Let t be the total hours the first car drives.  t-3/4 is the total time for the second car. (45 minutes is 3/4 hour)
The total distance of the first car from point A is 80*t,
the total distance of the second car from point A is 110*(t-3/4)
The distances are equal when 80t=110t-110*3/4 or when 80t=110t-82.5
80t+82.5=110t and so 30t=82.5 or t=2.75
For t=2.75 the first car drives 80*2.75=220 km
For t=2.75-.75 the second car drives 2*110=220km. 2.75 after 5 is 7:45
SECOND solution
Let the clock start at the second car start.  The first car is 80*3/4=60km away.
The total distance of the first car is 60+80t
The total distance of the second car is 110t
These distances are equal when 80t+60=110t or when 60=30t or t=2
At that time te first car is 60+2#80=60+160=220km away.

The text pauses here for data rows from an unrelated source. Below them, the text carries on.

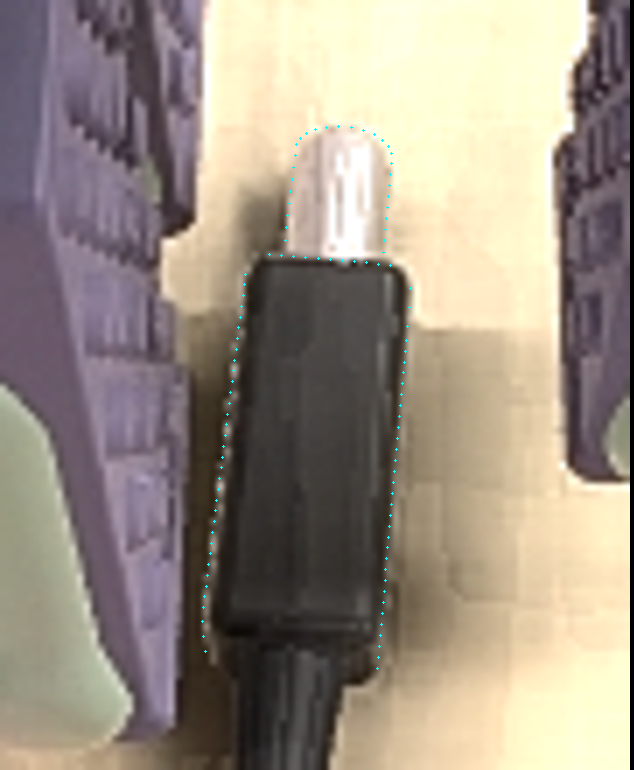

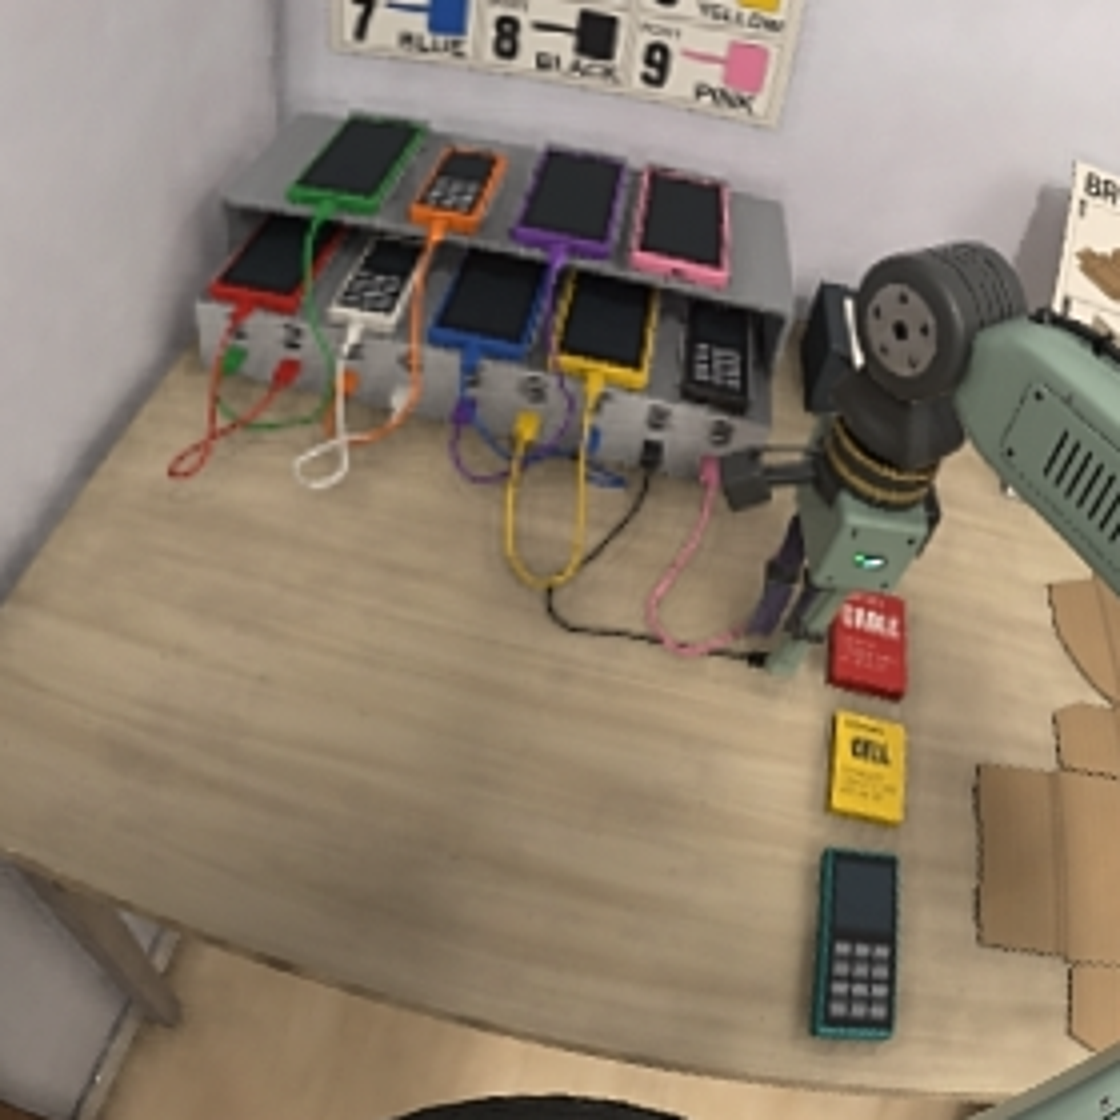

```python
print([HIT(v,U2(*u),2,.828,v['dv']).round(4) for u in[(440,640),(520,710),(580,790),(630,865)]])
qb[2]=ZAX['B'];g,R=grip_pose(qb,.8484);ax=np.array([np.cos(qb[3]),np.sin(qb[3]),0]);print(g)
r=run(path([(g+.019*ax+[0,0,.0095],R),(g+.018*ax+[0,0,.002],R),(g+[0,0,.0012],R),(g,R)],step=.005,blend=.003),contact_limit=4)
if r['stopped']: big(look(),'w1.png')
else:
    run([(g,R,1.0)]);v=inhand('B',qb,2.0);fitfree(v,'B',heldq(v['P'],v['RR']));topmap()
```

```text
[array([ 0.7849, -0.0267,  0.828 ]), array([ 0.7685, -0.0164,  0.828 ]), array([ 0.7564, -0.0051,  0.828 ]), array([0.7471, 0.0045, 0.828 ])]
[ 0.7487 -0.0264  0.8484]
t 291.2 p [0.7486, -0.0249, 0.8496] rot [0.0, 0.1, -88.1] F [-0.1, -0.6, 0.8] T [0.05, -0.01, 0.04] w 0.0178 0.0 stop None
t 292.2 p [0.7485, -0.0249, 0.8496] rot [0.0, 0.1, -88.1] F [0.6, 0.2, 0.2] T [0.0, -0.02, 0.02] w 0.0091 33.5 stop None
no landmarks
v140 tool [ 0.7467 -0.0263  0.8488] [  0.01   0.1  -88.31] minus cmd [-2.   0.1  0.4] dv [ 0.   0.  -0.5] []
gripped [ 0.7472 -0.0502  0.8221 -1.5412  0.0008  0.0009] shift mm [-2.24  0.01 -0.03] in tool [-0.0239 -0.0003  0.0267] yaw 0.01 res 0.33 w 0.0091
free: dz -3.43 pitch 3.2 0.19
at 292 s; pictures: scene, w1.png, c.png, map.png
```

The second car is 110*2=220 km away.
2 hours after 5:45 is 7:45
1) In 45 min. the first car is at d=80 km/h*3/4 h=60 km from point A.
 
2) Now, imagine yourself sitting in the first car. For you, the second car comes at you with the speed s=110-80=30 km /h. The distance between you is 60 km, found in part 1). Therefore, the time it takes for the second car to catch you is:
t=60/30=2 h. Since the second car started at 5:45 p.m., it will catch the first car at (5:45)+2=7:45 p.m.
When the second car starts at 5:45pm, the first car will have driven a distance of 80 km/hr*0.75 hr=60 km. Since their relative speed is (110-80) km/h=30 km/h, it will take the second car 60 km/(30 km/h) = 2 h to catch up, which happens at 7:45pm.